Do total da receita, 40,6 por cento vieram de vendas para a Ásia, sendo a China o principal mercado com participação de 20,1 por cento na receita da Vale; 30,7 por cento dos ganhos vieram das Américas; 24,6 por cento do mercado europeu e 4,1 por cento de outras regiões do mundo.

O custo dos produtos da companhia cresceram 17,3 por cento, para 7,5 bilhões de reais, descontada a depreciação.

“Espera-se que a desaceleração da economia global concorra para diminuir as pressões inflacionárias. Ao mesmo tempo, é provável que a expansão da produção global de minérios e metais se expanda mais lentamente, o que deverá contribuir para a redução dos custos de insumos e serviços para a mineração”, avaliou a Vale em nota.

O consumo de energia foi o segundo maior item do custo dos produtos vendidos, correspondendo a 19,2 por cento do total. O custo teve alta de 35,7 por cento na comparação com o terceiro trimestre de 2007, totalizando 1,6 bilhão de reais.

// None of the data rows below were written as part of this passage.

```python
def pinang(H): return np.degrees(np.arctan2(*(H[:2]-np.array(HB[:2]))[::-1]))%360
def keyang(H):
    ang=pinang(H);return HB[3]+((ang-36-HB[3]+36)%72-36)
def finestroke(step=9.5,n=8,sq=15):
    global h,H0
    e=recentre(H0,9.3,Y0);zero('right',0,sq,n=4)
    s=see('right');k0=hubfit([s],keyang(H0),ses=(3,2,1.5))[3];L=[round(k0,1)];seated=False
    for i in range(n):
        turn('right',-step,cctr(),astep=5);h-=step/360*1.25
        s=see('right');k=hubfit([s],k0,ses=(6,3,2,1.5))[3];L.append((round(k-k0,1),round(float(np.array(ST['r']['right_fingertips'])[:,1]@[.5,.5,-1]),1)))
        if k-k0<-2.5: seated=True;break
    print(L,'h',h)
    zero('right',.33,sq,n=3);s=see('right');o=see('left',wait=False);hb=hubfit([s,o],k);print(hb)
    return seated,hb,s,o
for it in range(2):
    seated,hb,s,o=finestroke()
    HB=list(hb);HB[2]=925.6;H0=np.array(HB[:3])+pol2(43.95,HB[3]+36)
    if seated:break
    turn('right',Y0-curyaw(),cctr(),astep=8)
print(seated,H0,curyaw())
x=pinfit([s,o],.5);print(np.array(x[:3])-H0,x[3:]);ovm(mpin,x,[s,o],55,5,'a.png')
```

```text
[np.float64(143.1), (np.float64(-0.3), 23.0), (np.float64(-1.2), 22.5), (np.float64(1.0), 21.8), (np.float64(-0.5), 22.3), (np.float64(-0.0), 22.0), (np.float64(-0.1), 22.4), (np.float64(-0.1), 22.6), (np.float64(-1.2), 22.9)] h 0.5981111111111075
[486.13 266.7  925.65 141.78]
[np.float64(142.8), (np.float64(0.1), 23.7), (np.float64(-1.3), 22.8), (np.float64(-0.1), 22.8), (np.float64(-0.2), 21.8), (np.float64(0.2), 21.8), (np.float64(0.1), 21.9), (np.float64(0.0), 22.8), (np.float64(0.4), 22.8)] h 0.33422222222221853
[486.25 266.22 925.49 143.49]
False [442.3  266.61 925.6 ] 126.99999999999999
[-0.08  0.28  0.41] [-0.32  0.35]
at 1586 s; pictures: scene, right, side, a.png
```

A empresa explicou que apesar do aumento de produção da ordem de 15 milhões de toneladas nos primeiros nove meses de 2008, a Vale teve que comprar mais minério de terceiros do que no ano passado, passando de 5,8 milhões de toneladas entre janeiro e setembro do ano passado para 9,4 milhões de toneladas este ano.

A Vale obteve ainda geração recorde de caixa medida pela Ebitda (lucro antes juros, impostos, depreciação e amortização), de 11,4 bilhões de reais, aumento de 41,9 por cento em relação há um ano.

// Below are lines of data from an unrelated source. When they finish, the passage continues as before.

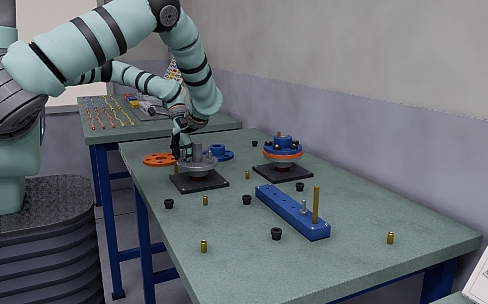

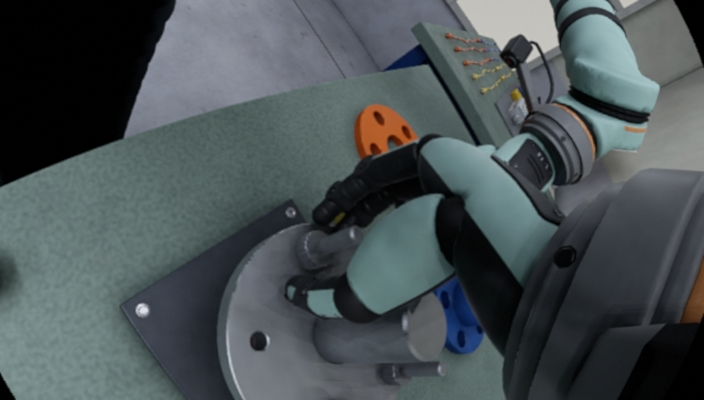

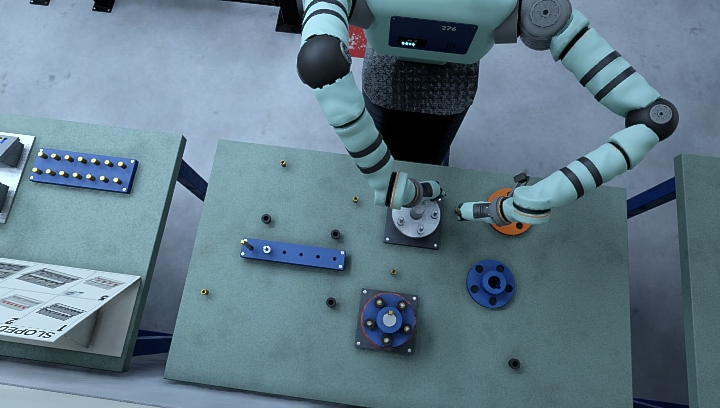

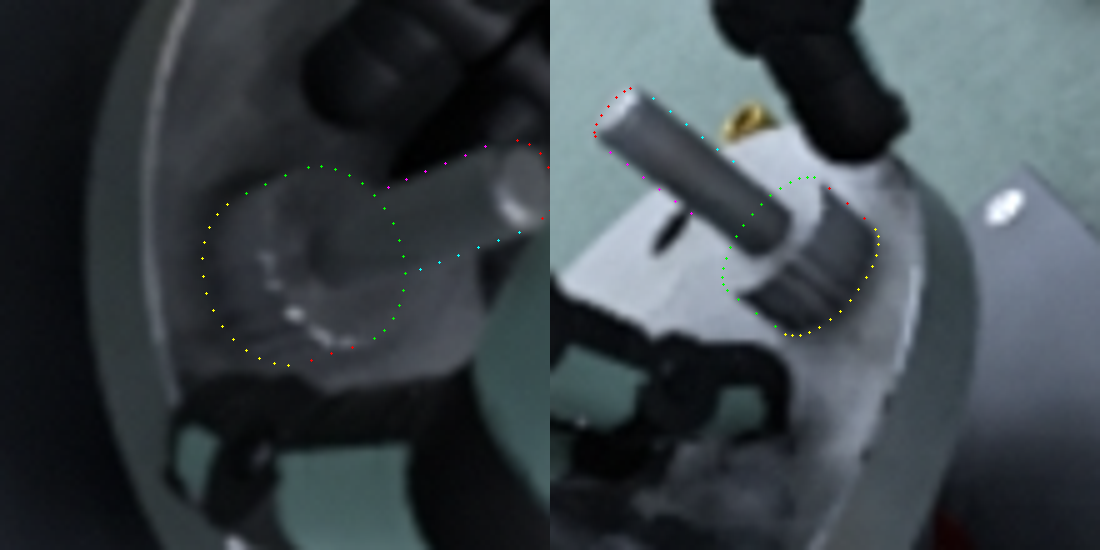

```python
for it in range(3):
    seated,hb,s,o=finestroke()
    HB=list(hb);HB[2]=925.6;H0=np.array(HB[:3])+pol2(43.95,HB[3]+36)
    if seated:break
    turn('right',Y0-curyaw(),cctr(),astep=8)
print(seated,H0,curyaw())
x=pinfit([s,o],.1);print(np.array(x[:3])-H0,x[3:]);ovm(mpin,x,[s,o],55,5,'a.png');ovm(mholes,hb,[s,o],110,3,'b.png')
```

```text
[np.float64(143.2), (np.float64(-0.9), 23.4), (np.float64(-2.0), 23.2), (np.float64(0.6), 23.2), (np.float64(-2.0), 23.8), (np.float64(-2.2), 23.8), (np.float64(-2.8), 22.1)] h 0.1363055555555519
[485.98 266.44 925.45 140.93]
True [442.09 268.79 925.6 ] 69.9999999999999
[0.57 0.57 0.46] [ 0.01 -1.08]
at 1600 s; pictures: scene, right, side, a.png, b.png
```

“A variação de 3,355 bilhões de reais entre os períodos é consequência principalmente do aumento do lucro operacional de 3,125 bilhões de reais e incremento de 228 milhões de reais na depreciação”, explicou a companhia.

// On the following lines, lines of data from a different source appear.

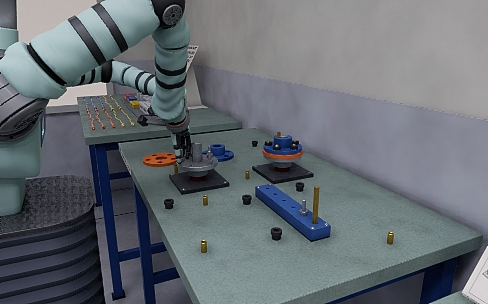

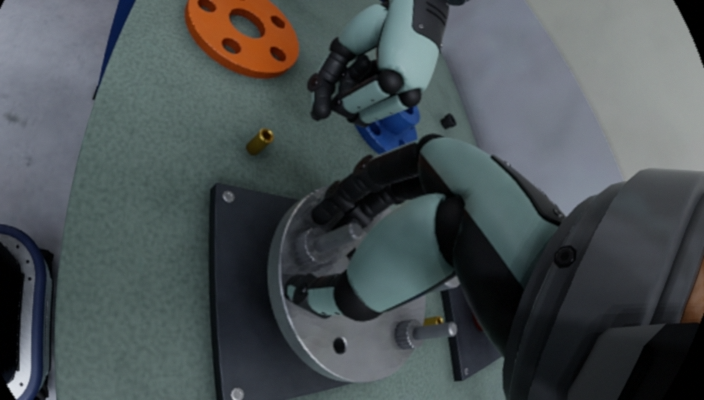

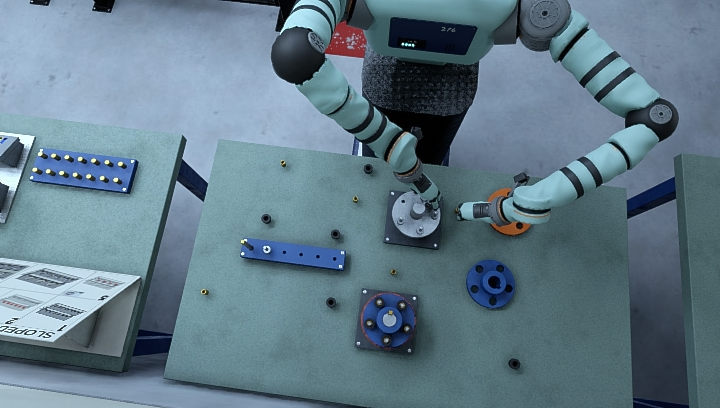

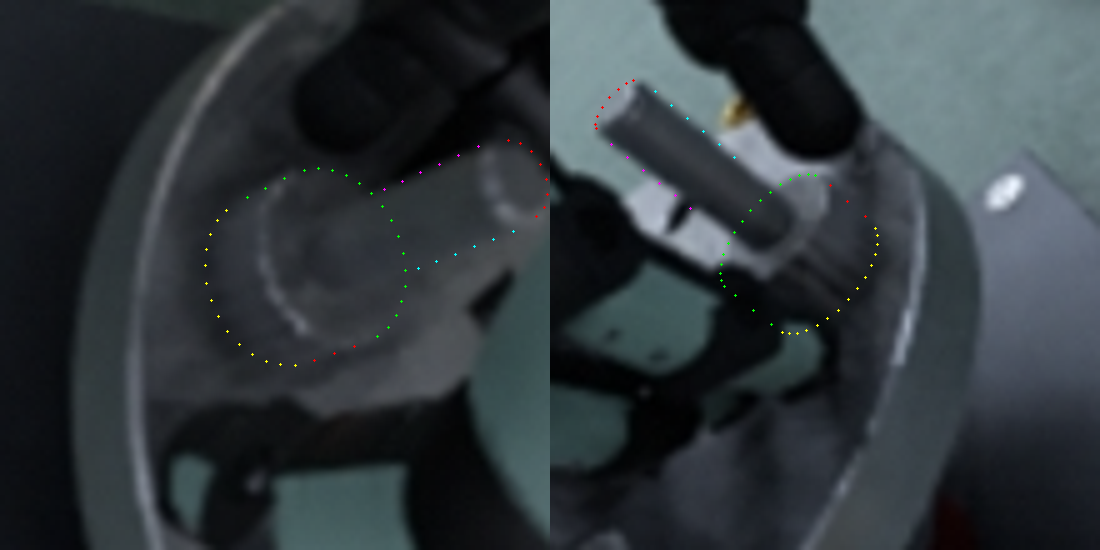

A dívida total da Vale em 30 de setembro de 2008 era de 19,188 bilhões de dólares, com prazo médio do endividamento de 9,34 anos e custo médio de 5,76 por cento ao ano.

CRISE

A companhia projeta dificuldades para a economia mundial nos próximos meses, “com o ritmo de crescimento caindo no curto prazo ao nível observado na recessão de 2001”, disse em nota, ressaltando que uma recuperação gradual poderá começar no segundo semestre de 2009, “voltando à tendência de longo prazo possivelmente apenas em 2010”.

Para a China, maior mercado da companhia, as previsões também são de recuo do forte crescimento por conta da recessão no mercado norte-americano.

“O crescimento da China, a maior economia emergente, caiu... e deverá se enfraquecer ainda mais no restante do ano. A demanda externa líquida será negativamente afetada pelo enfraquecimento econômico da Europa e dos EUA e o aperto do crédito doméstico”, avaliou a companhia.

Mas a Vale destacou que o governo chinês deverá adotar medidas para garantir o crescimento e a economia deverá ser reacelerada no segundo semestre de 2009.